If there is anyone who ought to be allowed to get an abortion, under any circumstances, then there is no just reason to deny everyone that option under any every circumstance.

Monday, October 8, 2012

Evacuate the Dance Floor.

I've noticed that traffic to this site is noticeably up since I joined Google+. Relatively speaking. A 65% increase over "I think my mom reads it" is a substantive increase.

I feel a bit piqued, however, that it happened shortly before the least productive chunk of my life. There are lots of big, blank spaces over there on the Archives tab, but even when nothing ended up here, I scratched out my share of academic publications, journal entries, emails, grocery lists, death threats, slash fiction, and rock operas.

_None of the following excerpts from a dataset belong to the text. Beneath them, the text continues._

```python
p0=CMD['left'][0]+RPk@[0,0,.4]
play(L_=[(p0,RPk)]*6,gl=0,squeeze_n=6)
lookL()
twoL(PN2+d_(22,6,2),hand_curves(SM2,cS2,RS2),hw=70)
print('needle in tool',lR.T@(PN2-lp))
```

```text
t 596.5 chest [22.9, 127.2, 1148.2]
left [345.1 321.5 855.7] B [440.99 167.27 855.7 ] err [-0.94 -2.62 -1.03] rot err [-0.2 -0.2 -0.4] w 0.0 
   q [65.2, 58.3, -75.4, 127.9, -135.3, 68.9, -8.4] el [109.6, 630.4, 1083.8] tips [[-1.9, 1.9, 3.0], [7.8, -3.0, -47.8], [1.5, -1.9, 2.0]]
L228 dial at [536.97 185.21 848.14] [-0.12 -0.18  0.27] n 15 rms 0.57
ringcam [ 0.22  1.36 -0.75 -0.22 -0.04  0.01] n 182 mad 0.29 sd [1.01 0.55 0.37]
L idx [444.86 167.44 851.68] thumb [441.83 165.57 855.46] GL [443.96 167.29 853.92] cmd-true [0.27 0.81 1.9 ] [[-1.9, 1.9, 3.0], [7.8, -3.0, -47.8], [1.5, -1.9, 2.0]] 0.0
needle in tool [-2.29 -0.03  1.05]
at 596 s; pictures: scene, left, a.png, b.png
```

Lately, there has been nothing.

When there is no writing, unsurprisingly, there is little to no gaming. Casual games, so I've read, are ideal for this sort of situation, when time and attention are limited resources, but casual games suffer a peculiar weakness that is little remarked upon: when played in a state of severe depression, a hardcore game is still something like a game. Even if you know every beat, and are playing it entirely from the autonomic portion of your skillset, it still moves at your pace, and responds to your whims. Not a story per se, but more like a satisfying walk taken many times before, as Espen Aarseth once suggested to me. Genre conventions, sufficiently codified, can allow this experience even in "new" texts. Casual games, on the other hand, when played under sufficient duress, cease to feel like anything at all.

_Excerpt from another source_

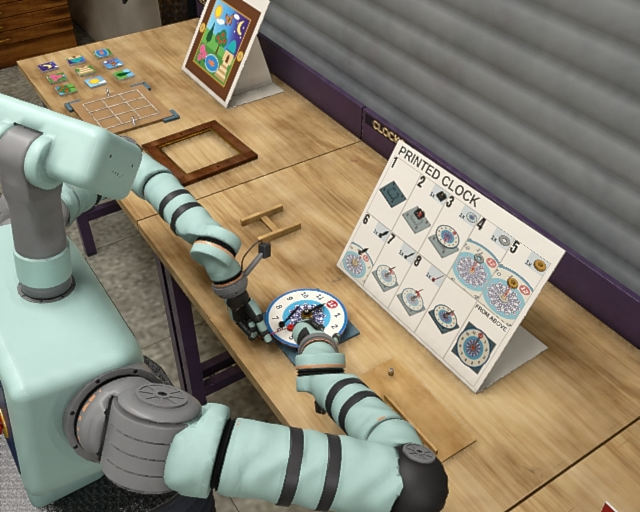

The more-than-casual stuff usually holds up. Which is why I found it quite surprising, shortly after helping Kratos to pull--not cut, but pull--the head of Phoebus from his body, that I found myself too depressed to continue playing God of War III. It became clear, at this point, that I had no choice but to dance.

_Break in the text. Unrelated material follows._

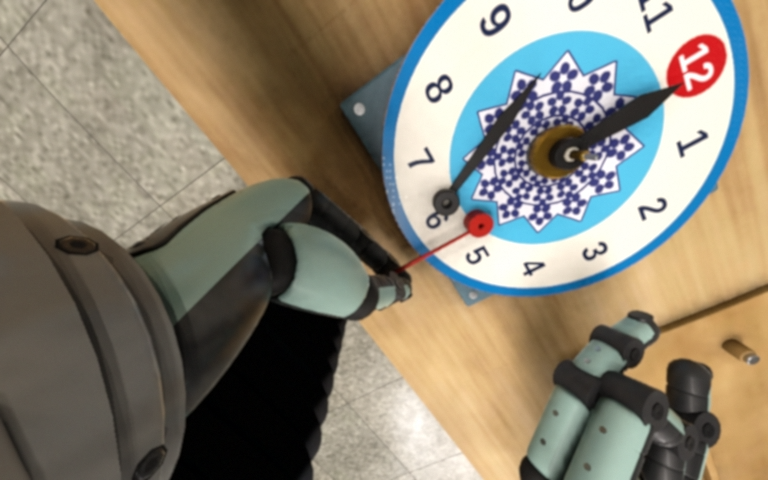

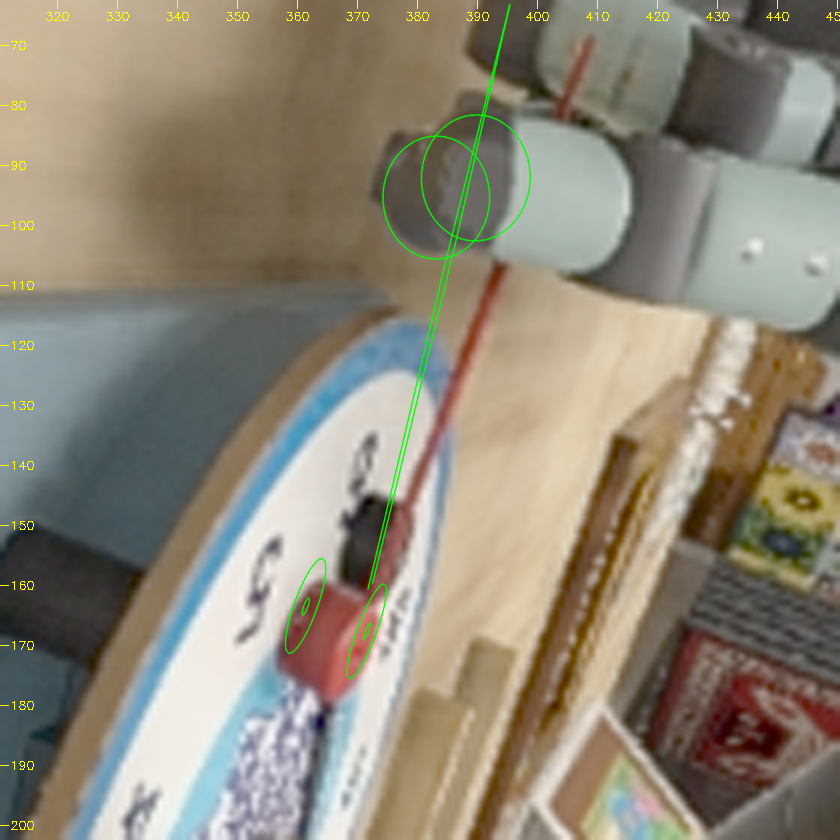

As Jane McGonigal wrote in Reality is Broken, dancing is a) a reliable source of happiness, b) an extraordinary display of vulnerability, which is why our brains so often refuse to consider a) sufficient reason to do it. Personally, I am overweight, uncoordinated, and self-conscious about both my appearance and my taste in music. So naturally I try to find opportunities to dance in public when they present themselves. Same reason scared-to-death undergrad me joined a theater group that would soon have me (diegetically) jerking off onstage. Eventually you just run out of shame. If you're going to feel afraid anyway, it feels better to act in such a way that being afraid is more reasonable.

Which is the confusing part about Dance Central, for me: the utter shamelessness involved in playing it takes the experience far out of the realm of game-playing as I usually experience it. I suppose, by Jesper Juul's criteria, the mimetic interface would classify it as a casual game; perhaps I don't think of it as such only because playing it requires preparation (moving furniture out of the way, tranq'ing the cat) that I recognize as the precise opposite of "casual." As a vocal proponent of non-stupid theory, I ought to give him the benefit of the doubt.

Simple, intuitive interface, pleasant fiction, short time commitment, juicy...it's a convincing case. But it's a bit more than that, as the activity required/depicted isn't changed significantly by the game's feedback. In fact, what Dance Central actually does is apply the tools of fixation--game-like apparatuses--to a fundamental expression of the joy of being embodied.

God of War is many things, but at a narrative level, it's compelling because of bodies. Impossible, inexhaustible, superhuman bodies, and the ways to break them. At one level, it's fun because it's fun to be Kratos. (At another level, it's fun because the game constantly reminds you that you're not Kratos, which is the post I was trying to write when I opened up blogger.) Without emotion, there is no meaning, and without narrative, there is no goal. What is admirable, what is exciting, what is interesting about Kratos is about the experience of being embodied.

When you don't want to be in your body, or any body, it's difficult to enjoy...anything. It shouldn't be surprising that this includes action/adventure games. I find that Dance Central helps me circumvent this problem by making enjoyment of the body the game itself.

I can't wait to see what happens when Harmonix decides to do a game about fucking.